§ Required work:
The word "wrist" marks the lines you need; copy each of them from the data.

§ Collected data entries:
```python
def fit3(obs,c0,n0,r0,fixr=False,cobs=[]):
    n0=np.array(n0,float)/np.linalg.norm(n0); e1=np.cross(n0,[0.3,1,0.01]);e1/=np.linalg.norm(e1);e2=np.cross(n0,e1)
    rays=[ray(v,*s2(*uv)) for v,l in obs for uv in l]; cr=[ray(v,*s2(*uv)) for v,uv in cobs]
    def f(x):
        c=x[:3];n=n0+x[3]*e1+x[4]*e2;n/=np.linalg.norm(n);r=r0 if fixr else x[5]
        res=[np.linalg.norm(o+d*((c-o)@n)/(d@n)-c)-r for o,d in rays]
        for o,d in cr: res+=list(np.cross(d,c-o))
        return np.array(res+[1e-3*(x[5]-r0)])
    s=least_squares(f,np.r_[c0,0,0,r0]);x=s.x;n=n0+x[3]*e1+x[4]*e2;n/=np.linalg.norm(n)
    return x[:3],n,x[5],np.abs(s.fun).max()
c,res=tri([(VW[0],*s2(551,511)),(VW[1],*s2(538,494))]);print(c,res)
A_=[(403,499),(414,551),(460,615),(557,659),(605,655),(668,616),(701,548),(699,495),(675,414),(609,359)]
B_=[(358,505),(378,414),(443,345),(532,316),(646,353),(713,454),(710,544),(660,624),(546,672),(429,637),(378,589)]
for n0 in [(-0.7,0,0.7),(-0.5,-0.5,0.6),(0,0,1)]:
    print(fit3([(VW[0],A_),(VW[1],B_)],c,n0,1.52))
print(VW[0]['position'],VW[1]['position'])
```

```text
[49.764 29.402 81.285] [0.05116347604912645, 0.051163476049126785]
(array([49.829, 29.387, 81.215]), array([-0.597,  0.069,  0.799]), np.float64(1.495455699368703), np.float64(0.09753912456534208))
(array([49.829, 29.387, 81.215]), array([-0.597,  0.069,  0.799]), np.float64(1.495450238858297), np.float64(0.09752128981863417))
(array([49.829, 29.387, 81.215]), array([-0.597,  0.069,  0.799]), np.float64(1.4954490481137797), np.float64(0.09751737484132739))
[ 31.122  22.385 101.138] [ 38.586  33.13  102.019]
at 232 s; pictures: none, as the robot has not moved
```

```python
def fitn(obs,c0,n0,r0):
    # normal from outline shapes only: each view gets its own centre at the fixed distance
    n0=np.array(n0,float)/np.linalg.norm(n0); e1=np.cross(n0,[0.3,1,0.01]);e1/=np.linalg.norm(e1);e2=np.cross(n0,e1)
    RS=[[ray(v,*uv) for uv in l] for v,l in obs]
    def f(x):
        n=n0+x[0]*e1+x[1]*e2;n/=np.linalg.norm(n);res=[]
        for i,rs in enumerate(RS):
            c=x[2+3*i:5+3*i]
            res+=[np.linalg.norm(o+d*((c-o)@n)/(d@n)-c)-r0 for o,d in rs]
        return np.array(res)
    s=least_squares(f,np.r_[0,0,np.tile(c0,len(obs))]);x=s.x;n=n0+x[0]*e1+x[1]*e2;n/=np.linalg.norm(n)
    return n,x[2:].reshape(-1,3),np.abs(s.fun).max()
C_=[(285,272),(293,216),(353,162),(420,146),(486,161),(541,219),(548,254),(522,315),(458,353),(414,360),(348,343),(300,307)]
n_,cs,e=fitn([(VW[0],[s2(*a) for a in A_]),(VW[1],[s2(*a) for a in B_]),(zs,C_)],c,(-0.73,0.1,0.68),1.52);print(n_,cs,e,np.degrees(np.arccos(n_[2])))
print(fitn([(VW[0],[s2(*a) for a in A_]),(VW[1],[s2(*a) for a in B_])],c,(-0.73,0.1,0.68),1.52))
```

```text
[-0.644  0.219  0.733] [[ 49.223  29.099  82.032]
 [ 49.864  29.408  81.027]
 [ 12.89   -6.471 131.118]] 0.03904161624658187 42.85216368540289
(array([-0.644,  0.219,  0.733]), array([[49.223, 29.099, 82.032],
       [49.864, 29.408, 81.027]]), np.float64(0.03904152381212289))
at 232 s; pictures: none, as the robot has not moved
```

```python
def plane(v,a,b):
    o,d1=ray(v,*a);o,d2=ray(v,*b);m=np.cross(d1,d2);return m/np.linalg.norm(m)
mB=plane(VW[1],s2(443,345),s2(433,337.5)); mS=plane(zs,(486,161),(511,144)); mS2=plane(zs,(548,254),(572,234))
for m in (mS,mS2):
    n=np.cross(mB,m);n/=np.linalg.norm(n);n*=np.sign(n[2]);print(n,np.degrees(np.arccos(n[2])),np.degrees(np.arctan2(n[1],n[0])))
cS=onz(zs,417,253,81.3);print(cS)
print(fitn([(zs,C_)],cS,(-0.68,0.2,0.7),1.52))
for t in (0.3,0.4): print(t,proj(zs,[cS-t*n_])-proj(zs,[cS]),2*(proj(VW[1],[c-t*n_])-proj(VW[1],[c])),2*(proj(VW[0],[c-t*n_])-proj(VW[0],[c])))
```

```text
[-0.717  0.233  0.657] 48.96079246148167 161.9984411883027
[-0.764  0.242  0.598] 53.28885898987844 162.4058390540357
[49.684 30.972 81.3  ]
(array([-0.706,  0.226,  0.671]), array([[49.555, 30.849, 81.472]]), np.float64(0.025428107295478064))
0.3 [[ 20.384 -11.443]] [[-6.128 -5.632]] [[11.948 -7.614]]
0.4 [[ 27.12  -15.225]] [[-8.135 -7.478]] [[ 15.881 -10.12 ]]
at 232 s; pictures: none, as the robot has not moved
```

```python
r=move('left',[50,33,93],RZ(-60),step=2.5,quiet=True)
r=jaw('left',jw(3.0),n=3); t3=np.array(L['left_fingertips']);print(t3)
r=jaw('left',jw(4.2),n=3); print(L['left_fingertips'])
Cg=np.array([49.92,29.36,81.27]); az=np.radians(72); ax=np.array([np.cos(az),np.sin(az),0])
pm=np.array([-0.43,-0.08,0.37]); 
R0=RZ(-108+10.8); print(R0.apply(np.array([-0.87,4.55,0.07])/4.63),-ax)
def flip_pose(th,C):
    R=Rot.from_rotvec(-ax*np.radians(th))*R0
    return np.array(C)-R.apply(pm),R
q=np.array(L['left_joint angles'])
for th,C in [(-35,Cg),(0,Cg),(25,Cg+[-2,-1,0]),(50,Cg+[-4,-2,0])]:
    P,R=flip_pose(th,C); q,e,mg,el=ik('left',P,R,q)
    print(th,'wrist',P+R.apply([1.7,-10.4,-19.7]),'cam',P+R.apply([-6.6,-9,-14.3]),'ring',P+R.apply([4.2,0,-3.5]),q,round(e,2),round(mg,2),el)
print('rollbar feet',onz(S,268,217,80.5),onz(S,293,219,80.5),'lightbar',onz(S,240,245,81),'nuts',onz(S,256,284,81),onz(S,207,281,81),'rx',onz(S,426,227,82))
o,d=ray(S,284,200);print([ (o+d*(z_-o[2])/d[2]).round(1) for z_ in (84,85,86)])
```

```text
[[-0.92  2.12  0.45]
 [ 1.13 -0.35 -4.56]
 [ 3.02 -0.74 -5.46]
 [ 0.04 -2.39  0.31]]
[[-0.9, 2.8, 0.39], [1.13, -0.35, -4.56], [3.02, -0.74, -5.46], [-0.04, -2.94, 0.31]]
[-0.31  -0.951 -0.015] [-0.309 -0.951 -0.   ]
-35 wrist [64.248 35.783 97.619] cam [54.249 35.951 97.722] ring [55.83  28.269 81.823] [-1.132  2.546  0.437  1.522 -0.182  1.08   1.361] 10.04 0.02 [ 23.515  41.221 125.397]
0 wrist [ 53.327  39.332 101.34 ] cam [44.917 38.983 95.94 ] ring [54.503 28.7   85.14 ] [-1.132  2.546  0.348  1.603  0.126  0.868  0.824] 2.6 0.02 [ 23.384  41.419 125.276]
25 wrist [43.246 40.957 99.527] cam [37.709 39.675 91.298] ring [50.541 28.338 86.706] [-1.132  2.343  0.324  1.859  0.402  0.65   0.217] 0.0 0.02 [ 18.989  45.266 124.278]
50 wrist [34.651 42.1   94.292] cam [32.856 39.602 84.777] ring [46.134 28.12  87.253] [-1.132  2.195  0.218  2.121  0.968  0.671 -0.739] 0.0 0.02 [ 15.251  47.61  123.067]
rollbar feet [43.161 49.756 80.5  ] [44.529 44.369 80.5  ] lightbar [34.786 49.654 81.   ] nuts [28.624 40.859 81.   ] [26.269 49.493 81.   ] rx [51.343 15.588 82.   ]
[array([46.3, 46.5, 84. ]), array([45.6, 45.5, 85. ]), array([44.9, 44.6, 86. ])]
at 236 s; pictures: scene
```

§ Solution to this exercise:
    print(th,'wrist',P+R.apply([1.7,-10.4,-19.7]),'cam',P+R.apply([-6.6,-9,-14.3]),'ring',P+R.apply([4.2,0,-3.5]),q,round(e,2),round(mg,2),el)
-35 wrist [64.248 35.783 97.619] cam [54.249 35.951 97.722] ring [55.83  28.269 81.823] [-1.132  2.546  0.437  1.522 -0.182  1.08   1.361] 10.04 0.02 [ 23.515  41.221 125.397]
0 wrist [ 53.327  39.332 101.34 ] cam [44.917 38.983 95.94 ] ring [54.503 28.7   85.14 ] [-1.132  2.546  0.348  1.603  0.126  0.868  0.824] 2.6 0.02 [ 23.384  41.419 125.276]
25 wrist [43.246 40.957 99.527] cam [37.709 39.675 91.298] ring [50.541 28.338 86.706] [-1.132  2.343  0.324  1.859  0.402  0.65   0.217] 0.0 0.02 [ 18.989  45.266 124.278]
50 wrist [34.651 42.1   94.292] cam [32.856 39.602 84.777] ring [46.134 28.12  87.253] [-1.132  2.195  0.218  2.121  0.968  0.671 -0.739] 0.0 0.02 [ 15.251  47.61  123.067]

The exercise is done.